Jeeva Meshram
I remember the first time I stepped into Mahidharpura’s diamond market. The heat, the noise, the sheer energy of it all—it felt like standing in the heart of a storm. Men sat on sidewalks, crouched on low walls, velvet trays on their laps shimmering with wealth beyond measure. Deals were whispered, fortunes made or lost in the flick of a wrist. I was younger then, barely starting out, a man from Mumbai who had found his way to Surat, India, with a dream and borrowed money.
Now, at 54, I stand on the same streets, though I no longer crouch on the sidewalk. My workshop handles only large stones—five carats and up—cut with precision by men whose hands are as steady as their ambitions. I remember the risks I took, the first diamonds I bought with money I didn’t have. Luck was on my side. I made my profit and never looked back.
Surat has transformed in the years since. It was once a provincial town; now it’s the nerve center of the global diamond trade. Ninety percent of the world’s diamonds pass through our hands, our eyes, our grinding wheels. Every morning, I walk through my workshop, watching my cutters work under the hum of machines. Their hands move with speed and precision, pressing rough stones onto polishing wheels, breathing life into lifeless carbon.

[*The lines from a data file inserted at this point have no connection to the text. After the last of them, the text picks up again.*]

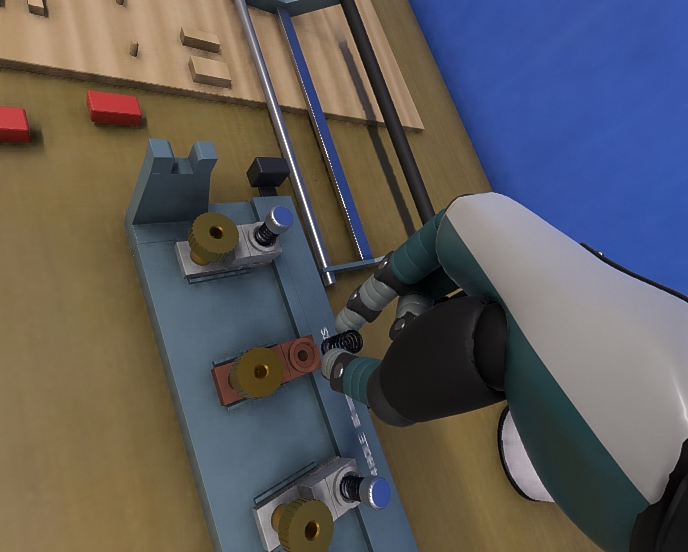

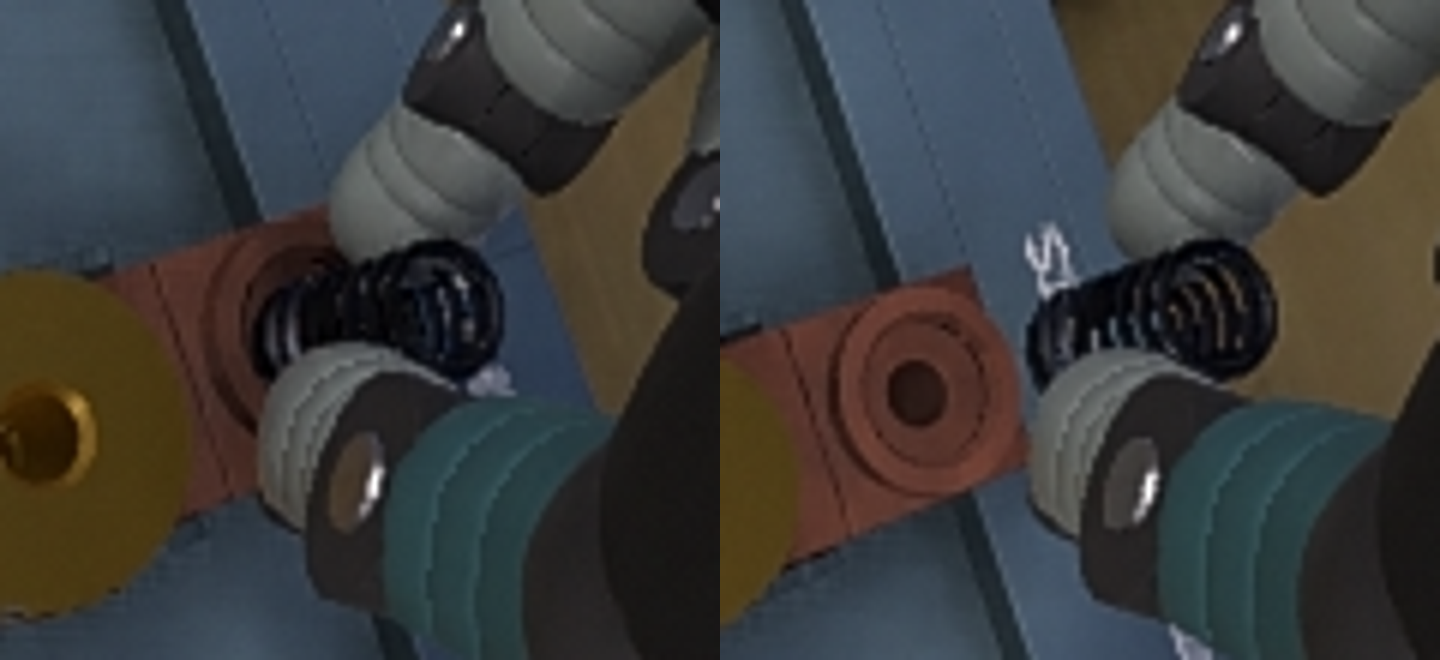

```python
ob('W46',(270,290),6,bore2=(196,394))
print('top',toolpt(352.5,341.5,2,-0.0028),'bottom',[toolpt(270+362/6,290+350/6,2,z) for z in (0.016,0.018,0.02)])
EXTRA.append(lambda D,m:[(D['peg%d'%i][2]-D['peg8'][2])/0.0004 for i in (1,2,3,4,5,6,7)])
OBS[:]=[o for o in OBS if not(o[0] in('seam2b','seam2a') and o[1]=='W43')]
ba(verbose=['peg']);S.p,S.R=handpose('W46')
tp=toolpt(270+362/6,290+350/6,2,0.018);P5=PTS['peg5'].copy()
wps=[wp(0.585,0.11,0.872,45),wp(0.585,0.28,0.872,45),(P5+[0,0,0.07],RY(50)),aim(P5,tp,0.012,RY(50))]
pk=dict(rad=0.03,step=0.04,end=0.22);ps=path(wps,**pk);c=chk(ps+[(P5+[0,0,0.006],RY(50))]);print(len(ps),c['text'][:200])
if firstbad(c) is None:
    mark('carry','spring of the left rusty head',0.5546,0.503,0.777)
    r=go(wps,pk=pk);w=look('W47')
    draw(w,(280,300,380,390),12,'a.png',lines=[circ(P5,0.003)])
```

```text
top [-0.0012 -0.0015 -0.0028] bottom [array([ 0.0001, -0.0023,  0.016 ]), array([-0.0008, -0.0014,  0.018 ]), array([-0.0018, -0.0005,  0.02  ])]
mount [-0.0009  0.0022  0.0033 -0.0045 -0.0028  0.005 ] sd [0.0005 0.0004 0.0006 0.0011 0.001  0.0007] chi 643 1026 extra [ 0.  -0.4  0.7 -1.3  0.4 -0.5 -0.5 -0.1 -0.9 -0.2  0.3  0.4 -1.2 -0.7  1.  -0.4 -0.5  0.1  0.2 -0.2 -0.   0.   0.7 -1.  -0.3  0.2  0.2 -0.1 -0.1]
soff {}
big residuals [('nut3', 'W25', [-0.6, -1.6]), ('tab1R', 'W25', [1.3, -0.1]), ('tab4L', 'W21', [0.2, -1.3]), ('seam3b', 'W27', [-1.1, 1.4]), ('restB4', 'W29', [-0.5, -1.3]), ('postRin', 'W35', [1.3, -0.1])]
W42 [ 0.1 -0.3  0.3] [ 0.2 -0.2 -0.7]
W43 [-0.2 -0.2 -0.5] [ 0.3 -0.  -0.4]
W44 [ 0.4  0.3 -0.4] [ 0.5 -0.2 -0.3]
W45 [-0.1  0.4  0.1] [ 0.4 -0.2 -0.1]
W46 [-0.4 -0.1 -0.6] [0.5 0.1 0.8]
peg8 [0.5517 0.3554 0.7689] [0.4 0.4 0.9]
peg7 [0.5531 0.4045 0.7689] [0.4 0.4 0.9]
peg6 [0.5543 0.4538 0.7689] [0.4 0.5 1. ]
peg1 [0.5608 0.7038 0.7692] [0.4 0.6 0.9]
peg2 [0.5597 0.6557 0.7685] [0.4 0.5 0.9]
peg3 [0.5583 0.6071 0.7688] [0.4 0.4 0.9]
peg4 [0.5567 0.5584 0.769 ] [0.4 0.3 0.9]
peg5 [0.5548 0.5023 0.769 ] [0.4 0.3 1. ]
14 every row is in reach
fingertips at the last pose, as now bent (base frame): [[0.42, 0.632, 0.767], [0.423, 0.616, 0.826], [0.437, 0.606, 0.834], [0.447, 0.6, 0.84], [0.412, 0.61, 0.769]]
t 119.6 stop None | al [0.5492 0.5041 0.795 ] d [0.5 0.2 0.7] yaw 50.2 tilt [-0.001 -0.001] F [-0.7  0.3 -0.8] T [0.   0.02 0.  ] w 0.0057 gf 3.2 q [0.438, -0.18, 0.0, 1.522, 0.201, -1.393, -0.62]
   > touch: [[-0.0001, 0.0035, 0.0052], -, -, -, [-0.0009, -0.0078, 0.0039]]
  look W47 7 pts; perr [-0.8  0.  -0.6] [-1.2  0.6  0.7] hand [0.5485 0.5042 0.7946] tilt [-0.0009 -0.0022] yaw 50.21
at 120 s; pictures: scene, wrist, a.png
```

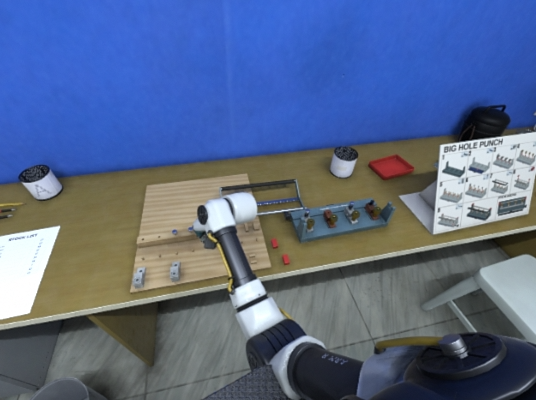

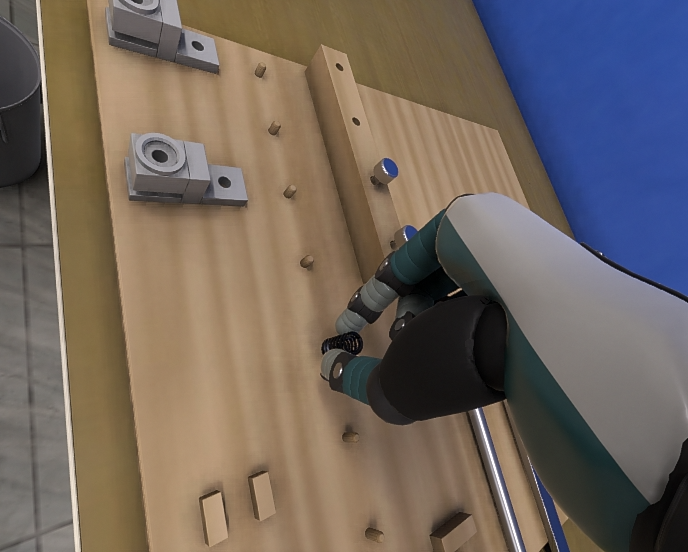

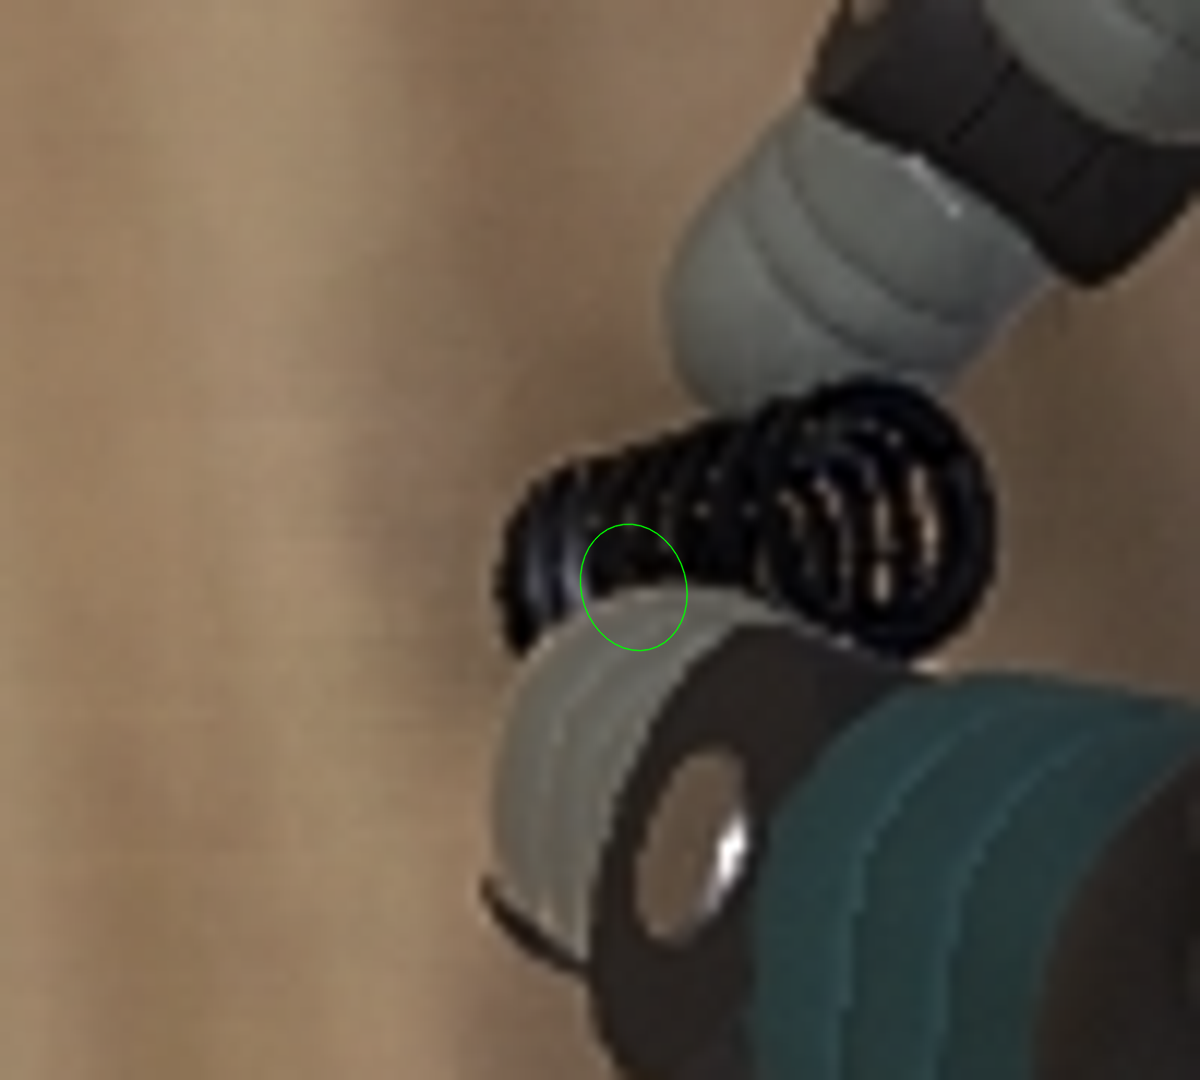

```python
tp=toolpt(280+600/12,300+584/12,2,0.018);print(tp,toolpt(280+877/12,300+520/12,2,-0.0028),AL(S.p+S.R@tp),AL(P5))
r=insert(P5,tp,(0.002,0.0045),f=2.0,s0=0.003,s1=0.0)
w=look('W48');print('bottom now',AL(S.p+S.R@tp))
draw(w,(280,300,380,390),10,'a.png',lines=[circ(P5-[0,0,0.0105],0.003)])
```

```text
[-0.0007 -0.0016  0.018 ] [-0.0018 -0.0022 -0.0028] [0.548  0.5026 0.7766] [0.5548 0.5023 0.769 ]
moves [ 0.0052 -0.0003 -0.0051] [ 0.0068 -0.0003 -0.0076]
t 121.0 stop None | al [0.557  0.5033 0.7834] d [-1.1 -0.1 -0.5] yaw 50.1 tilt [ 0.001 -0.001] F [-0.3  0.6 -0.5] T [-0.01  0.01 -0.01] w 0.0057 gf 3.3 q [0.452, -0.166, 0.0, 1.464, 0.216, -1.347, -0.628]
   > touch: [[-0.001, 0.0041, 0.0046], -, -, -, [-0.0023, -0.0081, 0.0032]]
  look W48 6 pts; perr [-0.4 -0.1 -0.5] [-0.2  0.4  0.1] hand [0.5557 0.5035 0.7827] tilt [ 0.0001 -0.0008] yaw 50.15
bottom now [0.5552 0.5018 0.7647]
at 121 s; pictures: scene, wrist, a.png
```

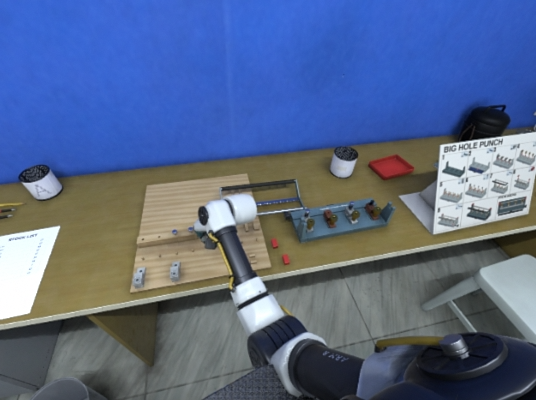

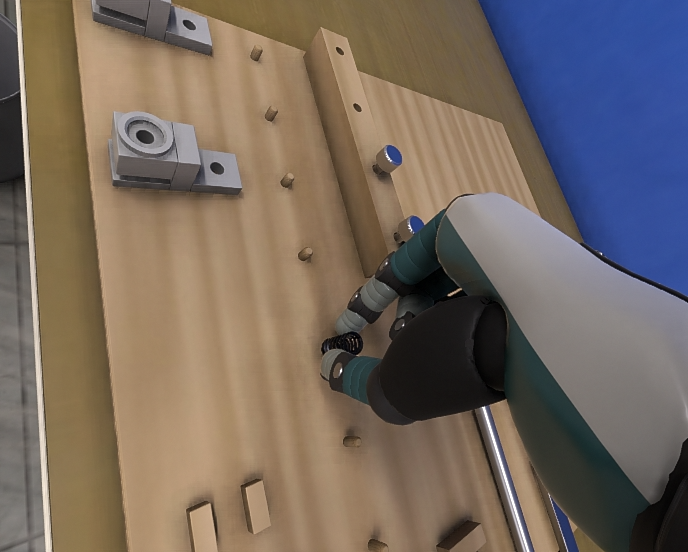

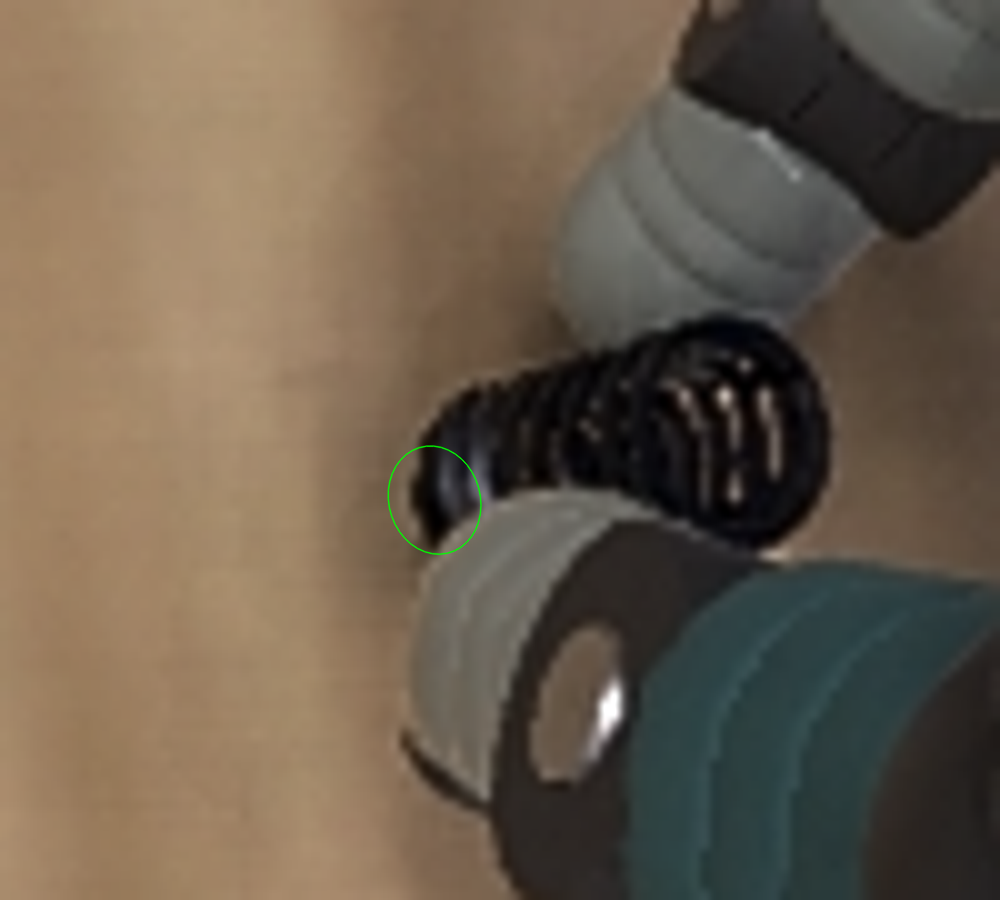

But not all diamonds carry light. Some arrive with histories no certificate can erase. The Kimberley Process is supposed to keep blood diamonds out, but stones have a way of slipping through borders, through hands willing to look the other way. By the time a diamond reaches my workshop, its past is invisible. It’s just a stone, waiting to shine.
The business has given me wealth, but it has also given me questions. How much do we really own when everything we have can be traded, sold, or locked away? The stones I hold today will be in someone else’s hands tomorrow. They outlive us, and perhaps, in that, they mock us. I watch my cutters, the younger men, the dreamers. I wonder what they see when they look at these diamonds. Perhaps they see what I once did—a future, a promise. Or perhaps, like me, they now see only the weight of it all.